2011 Predictions - Sticking My Neck Out Again

Not sure if this is nuts again but here I go. Here are some general 2011 predictions for the U.S. and educational technology in general.

1. Credit recovery and self-directed learning - which is not just now about learning what you want but about earning credits you want/need that maybe you didn't get the right way or missed or lost somehow - will be even more important. Just like many people take longer than 4 years to get a college degree, there will be more ways to get a high school diploma outside of the traditional/same school for 4 years/route. It won't be as easy for students as it seems, though, because independent learning takes a lot of self-motivation.

2. Chrome PC will take off even more - and others will enter the foray of cloud-based computing devices. Privacy concerns will become factors, though, as people who are now beta testing start to realize that everywhere they are going is being tracked in even greater detail than before. Still, it will make sense to not be tied to hardware operating systems so closely. Apple, Microsoft, Dell, IBM and the big players will take serious note.

3. Tablets, eReaders - tipped! Everywhere! Just look around on any airplane now. This will continue and the devices and offerings will get better.

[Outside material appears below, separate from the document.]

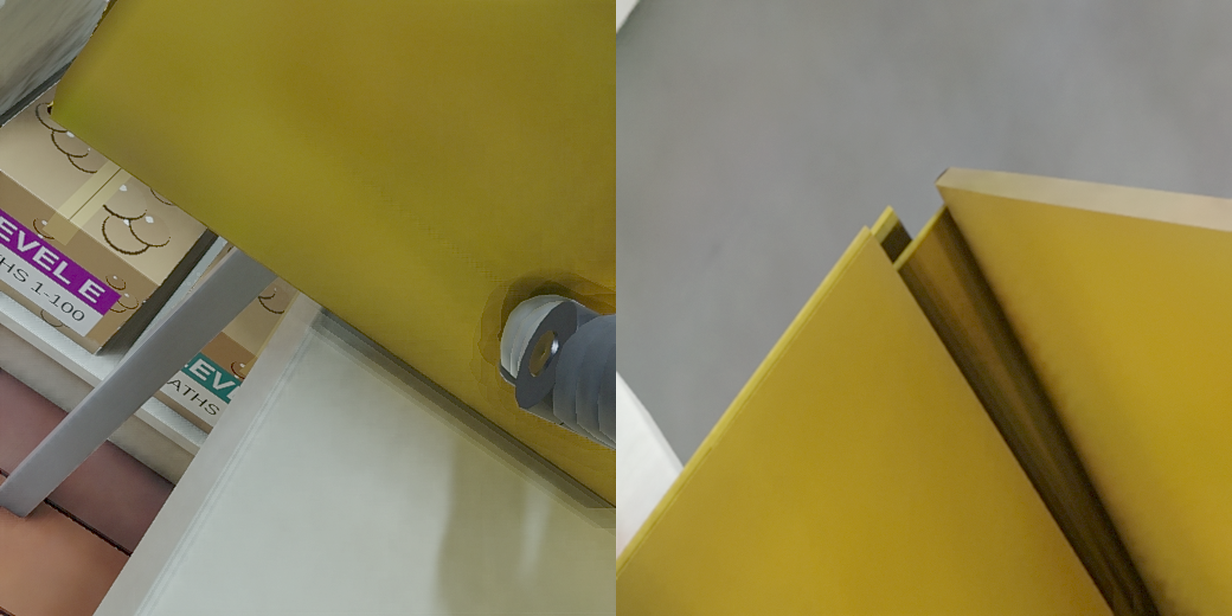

4. Nearly everyone with a smart phone. Just as you can't hardly find a soul older than about 15 without a cell phone, you won't be able to hardly find anyone without a smart phone.

5. Schools start looking around and worrying about 1-to-1. Yes, people like me have been advocates and many have gotten on the bandwagon. But have they followed what ought to be in place in my book, or with what Project Red recommends? Well ... not exactly ... so time to regroup, rethink and restrategize.

6. The economy grows a bit but not enough.

7. More contract work takes off, more people realize they need to go back to college and learn more skills, and the shrinking of fulltime jobs continues as I blogged previously.

8. Fewer service workers, everywhere. Grocery stores, restaurants, bookstores, retail, etc. will see shrinking needs for humans as online offerings plus in-store automation appeal to everyone wanting quick results without waiting on line.

9. Employers will start getting more interested in where applicants went to high school, not just college, and will start asking questions about how technology was used throughout applicants' educational journey. Graduates of schools known for integrating technology will start promoting themselves as such.

10. The move towards utility-based technology without centralized technology departments will grow with co-lo, offsite support increasing. Schools preventing Web 2.0 activities will find educators have a better approach in their student-centered classrooms empowered by open-ended emerging technologies.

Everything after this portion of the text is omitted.